If (x - a) is a factor of polynomial f(x), then remainder f(a) = 0.

⇒ x + 2 = 0

⇒ x = -2.

Since, x + 2 is a factor of x³ + ax + b

∴ Remainder = 0.

⇒ (-2)³ + (-2)a + b = 0

⇒ -8 - 2a + b = 0

⇒ b = 2a + 8 …………….(1)

x - 3 = 0

⇒ x = 3.

Since, x - 3 is a factor of x³ + ax + b

∴ Remainder = 0.

⇒ (3)³ + (3)a + b = 0

⇒ 27 + 3a + b = 0

⇒ b = -27 - 3a …………….(2)

From (1) and (2), we get:

⇒ 2a + 8 = -27 - 3a

⇒ 2a + 3a = -27 - 8

⇒ 5a = -35

⇒ a = $\dfrac{-35}{5}$

⇒ a = -7.

Substituting value of a in equation (1), we get :

⇒ b = 2a + 8 = 2 × -7 + 8 = -14 + 8 = -6.

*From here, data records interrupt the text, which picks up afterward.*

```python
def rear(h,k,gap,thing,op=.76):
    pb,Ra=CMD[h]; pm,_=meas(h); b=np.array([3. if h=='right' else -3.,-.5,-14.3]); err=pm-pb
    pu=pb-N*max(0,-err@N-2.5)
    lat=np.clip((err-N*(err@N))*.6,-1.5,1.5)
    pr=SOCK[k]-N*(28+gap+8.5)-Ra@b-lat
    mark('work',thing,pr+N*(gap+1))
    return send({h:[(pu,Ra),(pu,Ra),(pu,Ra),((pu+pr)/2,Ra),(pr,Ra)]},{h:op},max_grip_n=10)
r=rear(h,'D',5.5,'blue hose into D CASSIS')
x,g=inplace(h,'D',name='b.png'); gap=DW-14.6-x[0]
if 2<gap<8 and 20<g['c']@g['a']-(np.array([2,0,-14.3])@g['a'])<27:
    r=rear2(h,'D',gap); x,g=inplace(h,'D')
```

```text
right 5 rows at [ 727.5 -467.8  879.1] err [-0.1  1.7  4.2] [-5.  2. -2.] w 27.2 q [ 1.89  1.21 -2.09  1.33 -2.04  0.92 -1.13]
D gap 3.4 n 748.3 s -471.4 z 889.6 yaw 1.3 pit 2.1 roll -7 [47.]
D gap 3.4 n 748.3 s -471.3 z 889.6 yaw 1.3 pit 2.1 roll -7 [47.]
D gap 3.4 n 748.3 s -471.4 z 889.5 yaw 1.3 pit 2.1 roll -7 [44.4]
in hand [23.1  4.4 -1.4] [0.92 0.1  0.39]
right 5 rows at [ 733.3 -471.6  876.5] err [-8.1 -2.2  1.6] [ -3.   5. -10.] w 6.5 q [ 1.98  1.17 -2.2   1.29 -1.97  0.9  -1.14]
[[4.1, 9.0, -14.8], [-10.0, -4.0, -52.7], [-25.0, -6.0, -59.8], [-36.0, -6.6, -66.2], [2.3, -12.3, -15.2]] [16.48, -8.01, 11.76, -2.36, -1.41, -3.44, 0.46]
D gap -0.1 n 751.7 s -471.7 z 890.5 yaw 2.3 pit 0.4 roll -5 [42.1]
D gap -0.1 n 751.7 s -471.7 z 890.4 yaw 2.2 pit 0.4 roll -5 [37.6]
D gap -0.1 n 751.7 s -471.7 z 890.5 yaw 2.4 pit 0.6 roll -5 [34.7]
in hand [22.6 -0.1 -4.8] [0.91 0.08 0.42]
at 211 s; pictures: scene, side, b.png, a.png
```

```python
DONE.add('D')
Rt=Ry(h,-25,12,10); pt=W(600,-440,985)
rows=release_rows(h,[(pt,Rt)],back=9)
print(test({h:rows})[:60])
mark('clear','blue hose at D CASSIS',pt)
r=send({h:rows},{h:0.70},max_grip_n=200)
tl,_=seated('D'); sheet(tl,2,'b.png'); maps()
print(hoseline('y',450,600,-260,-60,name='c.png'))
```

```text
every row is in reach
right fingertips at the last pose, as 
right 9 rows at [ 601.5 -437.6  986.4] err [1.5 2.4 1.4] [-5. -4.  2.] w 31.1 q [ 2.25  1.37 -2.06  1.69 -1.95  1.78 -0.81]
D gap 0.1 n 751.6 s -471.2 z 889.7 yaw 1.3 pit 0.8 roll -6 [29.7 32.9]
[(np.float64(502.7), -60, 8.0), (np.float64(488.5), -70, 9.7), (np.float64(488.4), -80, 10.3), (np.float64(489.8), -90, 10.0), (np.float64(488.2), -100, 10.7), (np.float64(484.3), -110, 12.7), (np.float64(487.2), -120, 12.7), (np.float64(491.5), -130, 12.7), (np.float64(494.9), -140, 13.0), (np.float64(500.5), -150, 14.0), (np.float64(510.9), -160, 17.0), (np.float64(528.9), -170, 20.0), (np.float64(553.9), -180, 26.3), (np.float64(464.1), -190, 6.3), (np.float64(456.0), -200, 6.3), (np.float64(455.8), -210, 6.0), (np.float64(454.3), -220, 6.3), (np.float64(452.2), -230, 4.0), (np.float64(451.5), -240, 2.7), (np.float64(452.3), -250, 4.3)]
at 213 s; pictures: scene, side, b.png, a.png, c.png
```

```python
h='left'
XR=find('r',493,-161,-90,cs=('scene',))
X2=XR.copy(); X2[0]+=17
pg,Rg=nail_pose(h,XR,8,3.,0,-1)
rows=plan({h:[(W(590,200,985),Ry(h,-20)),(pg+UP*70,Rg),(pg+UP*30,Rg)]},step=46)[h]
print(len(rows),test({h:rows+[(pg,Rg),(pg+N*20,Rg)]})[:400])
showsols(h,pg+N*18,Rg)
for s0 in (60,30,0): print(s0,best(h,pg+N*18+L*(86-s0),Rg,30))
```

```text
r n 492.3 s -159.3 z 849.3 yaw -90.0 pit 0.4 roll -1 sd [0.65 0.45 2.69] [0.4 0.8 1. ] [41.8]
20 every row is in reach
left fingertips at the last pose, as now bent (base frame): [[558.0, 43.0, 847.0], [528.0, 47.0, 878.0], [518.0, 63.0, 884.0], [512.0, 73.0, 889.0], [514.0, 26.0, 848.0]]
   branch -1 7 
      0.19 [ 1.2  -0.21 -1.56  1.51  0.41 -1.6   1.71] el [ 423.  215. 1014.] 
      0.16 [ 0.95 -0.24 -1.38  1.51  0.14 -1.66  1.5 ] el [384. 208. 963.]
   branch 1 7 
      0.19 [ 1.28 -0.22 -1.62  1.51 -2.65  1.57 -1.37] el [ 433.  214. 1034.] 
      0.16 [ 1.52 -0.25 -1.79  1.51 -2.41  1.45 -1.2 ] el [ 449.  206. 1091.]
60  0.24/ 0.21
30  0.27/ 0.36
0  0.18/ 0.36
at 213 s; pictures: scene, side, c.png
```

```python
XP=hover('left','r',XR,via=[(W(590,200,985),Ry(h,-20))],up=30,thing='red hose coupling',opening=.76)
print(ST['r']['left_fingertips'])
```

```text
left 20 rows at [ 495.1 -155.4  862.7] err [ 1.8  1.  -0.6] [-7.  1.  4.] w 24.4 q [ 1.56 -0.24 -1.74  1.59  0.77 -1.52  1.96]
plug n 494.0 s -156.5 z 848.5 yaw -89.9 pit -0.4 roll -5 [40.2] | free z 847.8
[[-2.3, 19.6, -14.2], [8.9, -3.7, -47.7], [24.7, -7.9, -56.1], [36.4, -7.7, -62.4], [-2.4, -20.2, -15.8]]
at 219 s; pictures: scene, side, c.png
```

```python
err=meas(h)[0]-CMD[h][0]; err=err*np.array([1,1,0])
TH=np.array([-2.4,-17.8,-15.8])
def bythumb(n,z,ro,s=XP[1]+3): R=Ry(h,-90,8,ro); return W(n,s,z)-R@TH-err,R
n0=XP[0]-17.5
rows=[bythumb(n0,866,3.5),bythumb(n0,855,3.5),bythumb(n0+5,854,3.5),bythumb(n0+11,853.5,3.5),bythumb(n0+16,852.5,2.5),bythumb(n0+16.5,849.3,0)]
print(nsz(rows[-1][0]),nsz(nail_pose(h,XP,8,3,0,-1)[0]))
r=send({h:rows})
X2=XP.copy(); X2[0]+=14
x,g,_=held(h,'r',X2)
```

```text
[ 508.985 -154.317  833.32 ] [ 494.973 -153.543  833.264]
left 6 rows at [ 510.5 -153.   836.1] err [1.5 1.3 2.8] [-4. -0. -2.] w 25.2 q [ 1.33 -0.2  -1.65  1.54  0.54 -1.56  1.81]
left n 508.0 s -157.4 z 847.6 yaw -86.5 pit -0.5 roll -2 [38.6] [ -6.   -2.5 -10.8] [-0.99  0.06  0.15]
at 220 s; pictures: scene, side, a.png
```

f(x) = x³ + ax + b = x³ - 7x - 6.

Substituting x = -1 in f(x), we get :

⇒ (-1)³ - 7(-1) - 6

⇒ -1 + 7 - 6

⇒ -1 + 1

⇒ 0.

∴ (x + 1) is a factor of x³ - 7x - 6.

Hence, a = -7, b = -6 and (x + 1) is the remaining factor.